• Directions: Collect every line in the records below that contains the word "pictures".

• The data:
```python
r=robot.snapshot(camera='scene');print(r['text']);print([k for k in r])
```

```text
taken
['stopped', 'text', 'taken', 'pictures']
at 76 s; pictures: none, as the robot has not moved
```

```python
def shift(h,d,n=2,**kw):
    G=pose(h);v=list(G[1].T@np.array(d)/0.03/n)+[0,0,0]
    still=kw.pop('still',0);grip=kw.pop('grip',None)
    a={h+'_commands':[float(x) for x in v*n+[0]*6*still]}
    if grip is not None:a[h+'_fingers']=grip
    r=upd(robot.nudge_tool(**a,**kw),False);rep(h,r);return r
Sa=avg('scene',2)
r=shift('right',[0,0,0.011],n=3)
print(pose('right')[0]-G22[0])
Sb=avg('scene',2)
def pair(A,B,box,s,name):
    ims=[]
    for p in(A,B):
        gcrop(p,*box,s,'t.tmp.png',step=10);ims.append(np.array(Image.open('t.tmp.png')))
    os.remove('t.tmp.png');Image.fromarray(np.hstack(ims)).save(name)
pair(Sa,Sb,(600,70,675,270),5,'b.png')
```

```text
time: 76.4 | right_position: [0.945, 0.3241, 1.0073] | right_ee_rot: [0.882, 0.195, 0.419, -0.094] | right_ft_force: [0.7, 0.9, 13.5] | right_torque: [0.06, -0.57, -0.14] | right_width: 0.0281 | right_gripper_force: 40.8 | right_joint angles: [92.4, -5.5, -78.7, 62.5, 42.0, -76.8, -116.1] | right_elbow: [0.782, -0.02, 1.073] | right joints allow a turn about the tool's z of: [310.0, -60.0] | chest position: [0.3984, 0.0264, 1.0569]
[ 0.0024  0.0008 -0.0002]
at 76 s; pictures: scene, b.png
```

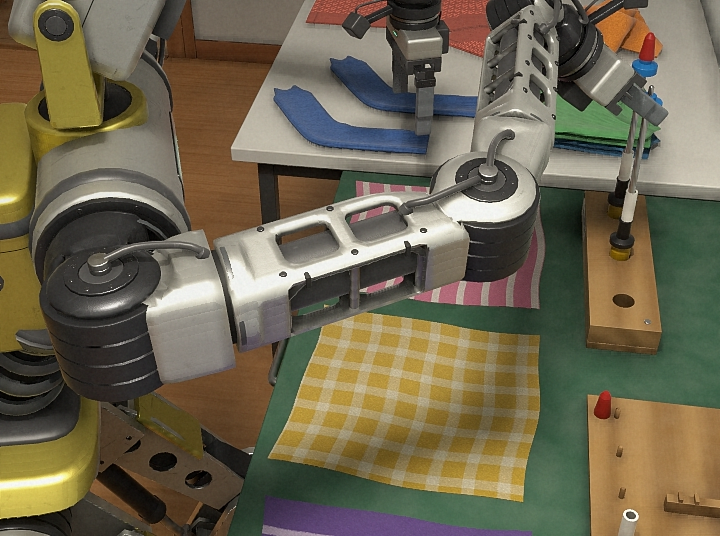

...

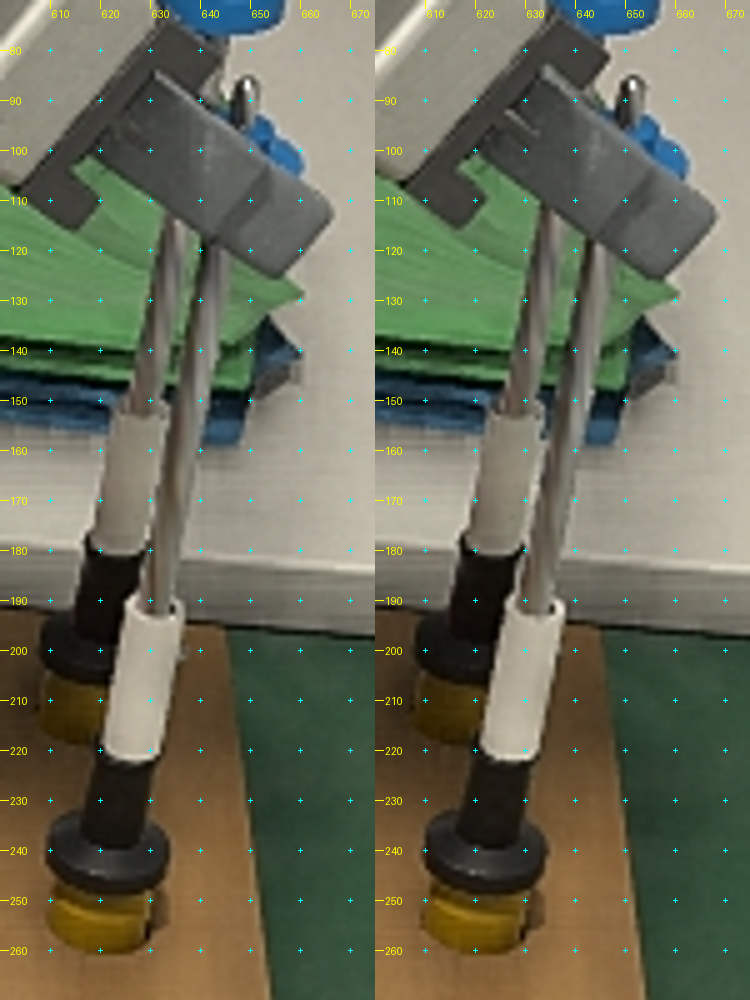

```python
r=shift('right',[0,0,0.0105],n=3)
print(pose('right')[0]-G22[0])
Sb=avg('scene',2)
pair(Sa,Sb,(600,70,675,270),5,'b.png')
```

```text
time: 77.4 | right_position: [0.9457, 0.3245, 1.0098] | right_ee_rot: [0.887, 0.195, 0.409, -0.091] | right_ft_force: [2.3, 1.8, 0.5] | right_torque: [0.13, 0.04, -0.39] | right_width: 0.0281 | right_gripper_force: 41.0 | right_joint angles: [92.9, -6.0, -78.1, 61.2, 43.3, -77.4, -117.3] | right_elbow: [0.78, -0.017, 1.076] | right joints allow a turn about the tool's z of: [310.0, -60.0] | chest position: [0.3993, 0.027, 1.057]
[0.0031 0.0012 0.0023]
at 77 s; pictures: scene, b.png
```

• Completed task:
['stopped', 'text', 'taken', 'pictures']
at 76 s; pictures: none, as the robot has not moved
at 76 s; pictures: scene, b.png
at 77 s; pictures: scene, b.png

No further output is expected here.